У меня отец бомбы начинял, так мне ли эту белую моль жалеть?

Я скажу: белые хуже всех били. Били-били, в четырех местах левая моя нога перебита. Правая заплесневела. Просил смерти -- не дали, время у них не хватило, наши подошли.

Думаю, ошибется, к матери забежит. Стерегу. Забежал-таки! Я за ним, в охапку сгреб, в отопление, завязал всего. Ну и натешился я над врагом!..
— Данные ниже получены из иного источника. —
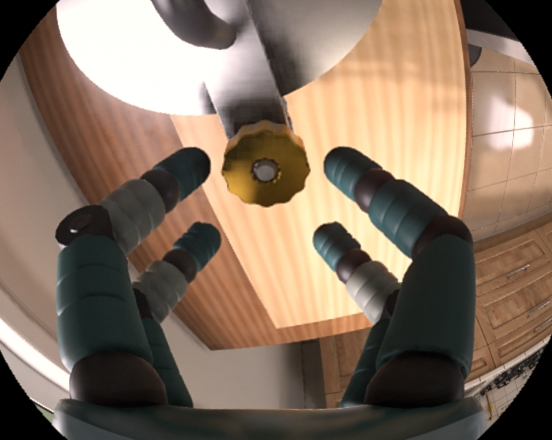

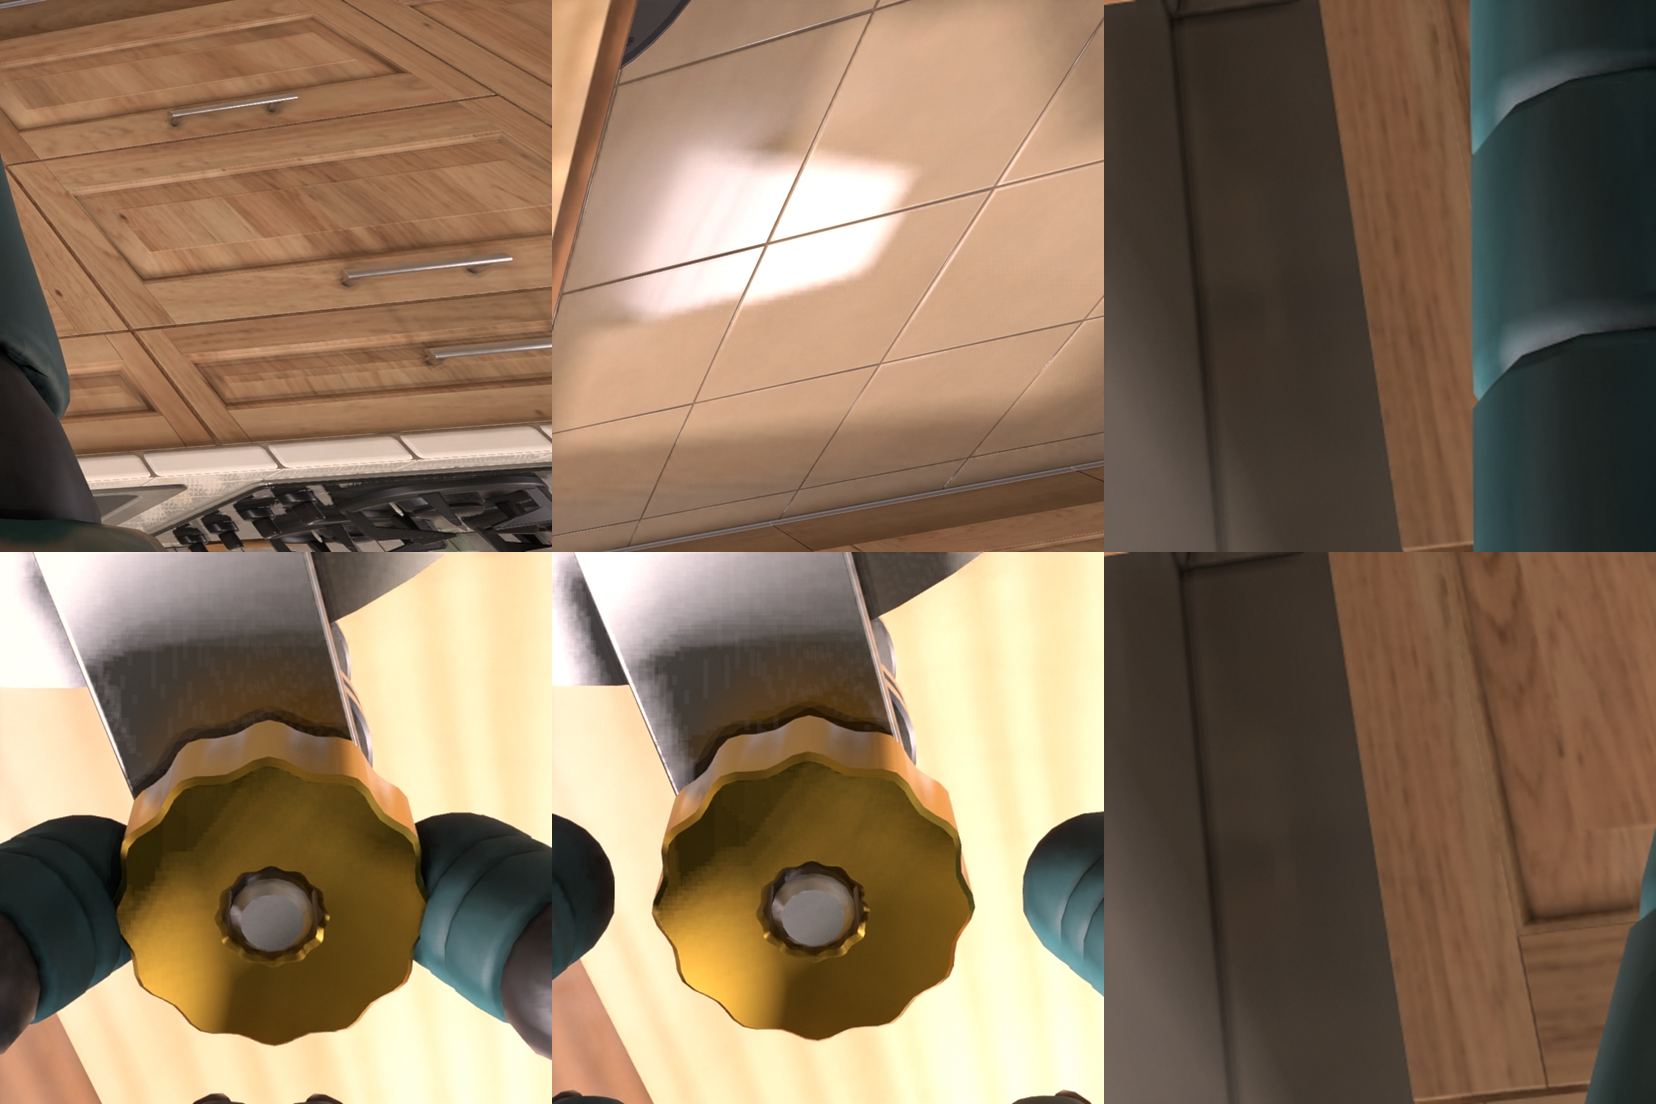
Сидят кружком, посередине бочечка с вином. Здо-о-ровый мужчина, усатый, в шпорах, всем из бочки наливает. Тут меня приводят. И пошло! Сперва напоили меня, потом плясать заставили, потом петь велели. Я им "шинкарочку" спел робким голосом, непохожим. Потом усатый спрашивает своих: "Убить его, что ли?" Это меня-то! А я ж не очень пьян и двадцать годков только, и ажно пот по мне. Тут наши подошли.

С нами один дворянин был, даже и товарищ как будто. А знал я, что дворянин,-- не верил ему.

На стене офицеры нарисованы. Наши же и рисовали для смеху. Брюхаты, усаты, растопыры. Видно, что для смеху. А я не смеюсь, а я так бы и убил, а я видеть просто их не могу -- до того старое болит.

Я-то его признал, а он всех разве упомнит. Мы в солдатах, что волны, все на одно лицо. "Подойди",-- говорит. Подошел. Он хрясь меня в зубы, и раз, и два, и сколько-то. Зашелся я кровью, сплюнуть хочу. "Глотай",-- приказывает. Глотнул я со всеми зубами. А он меня в глаз, а я в землю, он пальнул, а тут как бабахнет! Он со стульчика -- кувырк. Наши подошли.

Жили да были, провождали время. Тут революция одна другую сменила. Та -- ихняя, эта -- наша. Всё житье-бытье переменилось. И хоть напополам они разорвись, а по старому времени им не провождать.

Хороша работа, когда сам в ней хозяин, тогда хоть нужники чистить, всякий труд мил. А для врага, да под его глазом, да для его выгоды -- перышко с земли поднять тяжело.

Вот, думаю, я ему работаю, зато сыто ем. День так думаю, два так думаю, на третий обижусь до последней кровинки чего-то. Все свои нехватки, все его лишки пересчитаю, ничего ему не прощу, работа омерзеет. А что делать?